A dedicated housing authority for First Nations in B.C. is closer to becoming a reality.

First Nations and representatives of the provincial and federal governments met at a two-day forum in Richmond earlier this month to set out the parameters of an agency that would develop and handle housing programs in B.C.

The First Nations Housing and Infrastructure Council of BC is leading the effort and hosted the forum, which touched on governance, finances, and the integration of on- and off-reserve housing.

The end goal is for the council to take over leadership from the federal government for the first housing authority of its kind in Canada.

“Nothing against the government, but when they run this, they are doing what they think our community needs,” council director Garry Merkel told Black Press Media. “When they don’t do it right and when they make mistakes, they don’t feel from those mistakes, they don’t learn from those mistakes and they don’t grow from them.”

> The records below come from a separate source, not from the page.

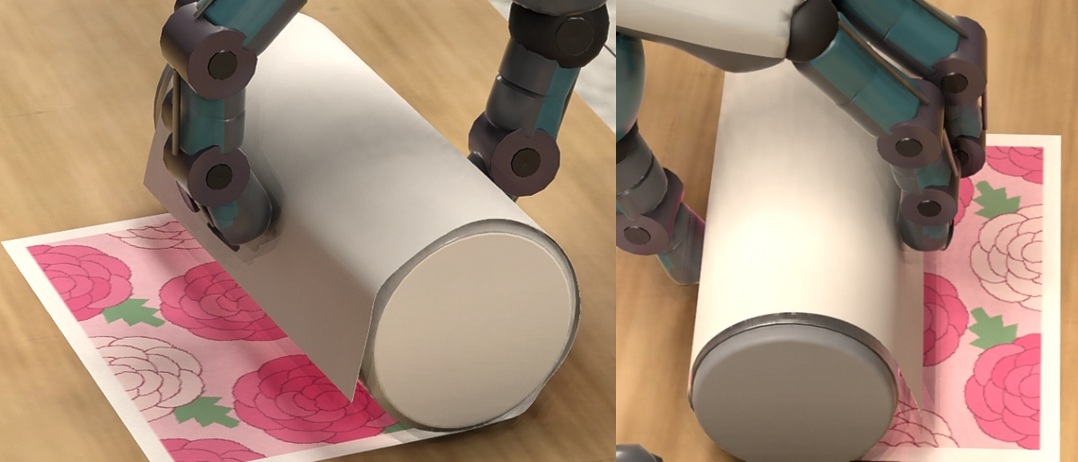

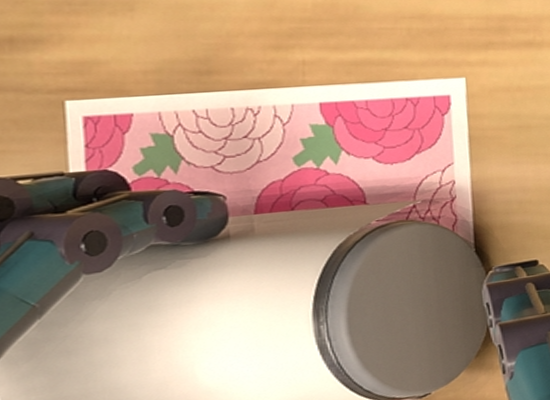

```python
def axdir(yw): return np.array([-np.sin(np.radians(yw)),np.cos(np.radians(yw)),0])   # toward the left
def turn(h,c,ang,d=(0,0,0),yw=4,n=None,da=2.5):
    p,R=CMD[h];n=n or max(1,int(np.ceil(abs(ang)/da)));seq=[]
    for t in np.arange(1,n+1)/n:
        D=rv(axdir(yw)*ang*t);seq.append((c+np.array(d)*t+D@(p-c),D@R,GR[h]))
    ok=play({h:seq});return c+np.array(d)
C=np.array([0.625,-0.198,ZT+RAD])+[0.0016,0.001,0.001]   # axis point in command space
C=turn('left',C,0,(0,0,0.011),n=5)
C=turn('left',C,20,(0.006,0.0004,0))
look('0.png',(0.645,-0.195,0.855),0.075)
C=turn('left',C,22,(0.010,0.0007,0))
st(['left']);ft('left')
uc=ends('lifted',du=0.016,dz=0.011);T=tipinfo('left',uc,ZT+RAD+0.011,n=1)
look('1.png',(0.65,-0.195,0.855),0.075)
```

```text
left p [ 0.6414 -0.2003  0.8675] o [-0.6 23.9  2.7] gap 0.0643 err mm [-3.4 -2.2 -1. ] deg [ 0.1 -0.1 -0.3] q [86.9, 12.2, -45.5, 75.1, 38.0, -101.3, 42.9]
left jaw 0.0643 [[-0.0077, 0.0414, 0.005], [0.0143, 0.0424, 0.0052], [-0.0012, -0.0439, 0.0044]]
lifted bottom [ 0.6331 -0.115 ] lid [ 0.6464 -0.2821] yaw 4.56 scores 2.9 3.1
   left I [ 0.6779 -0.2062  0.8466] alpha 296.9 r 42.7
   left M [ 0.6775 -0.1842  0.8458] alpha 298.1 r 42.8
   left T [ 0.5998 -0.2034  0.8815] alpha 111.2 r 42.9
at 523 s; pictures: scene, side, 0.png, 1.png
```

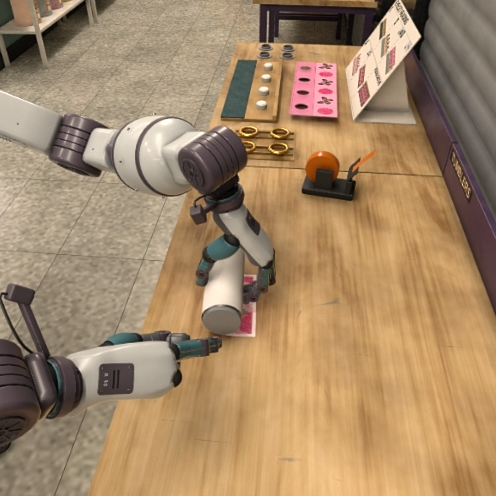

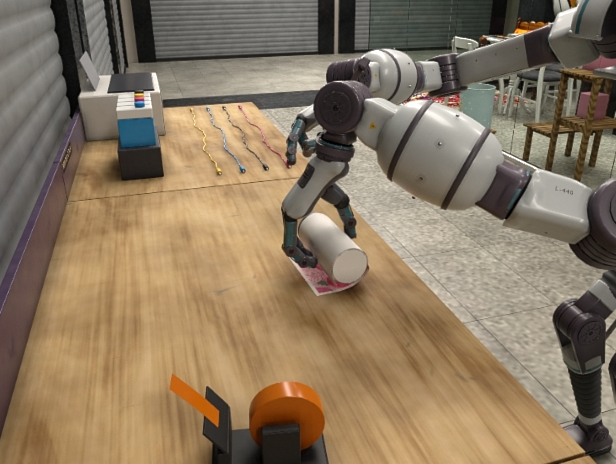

A major issue facing people living on reserves is overcrowding. In 2013, Statistics Canada found that 13 per cent of on-reserve and six per cent of off-reserve B.C. First Nations people lived in crowded homes, while one in five lived in homes in need of major repairs.

In its 2019 budget, the B.C. government allocated $550 million over 10 years for the construction of 1,750 affordable housing units both on- and off-reserve.

On Tuesday, Ottawa announced it would spend $638 million on housing for Indigenous people living in cities and urban areas as part of its budget, though advocates say that won’t provide enough money or address the basic causes of Indigenous homelessness.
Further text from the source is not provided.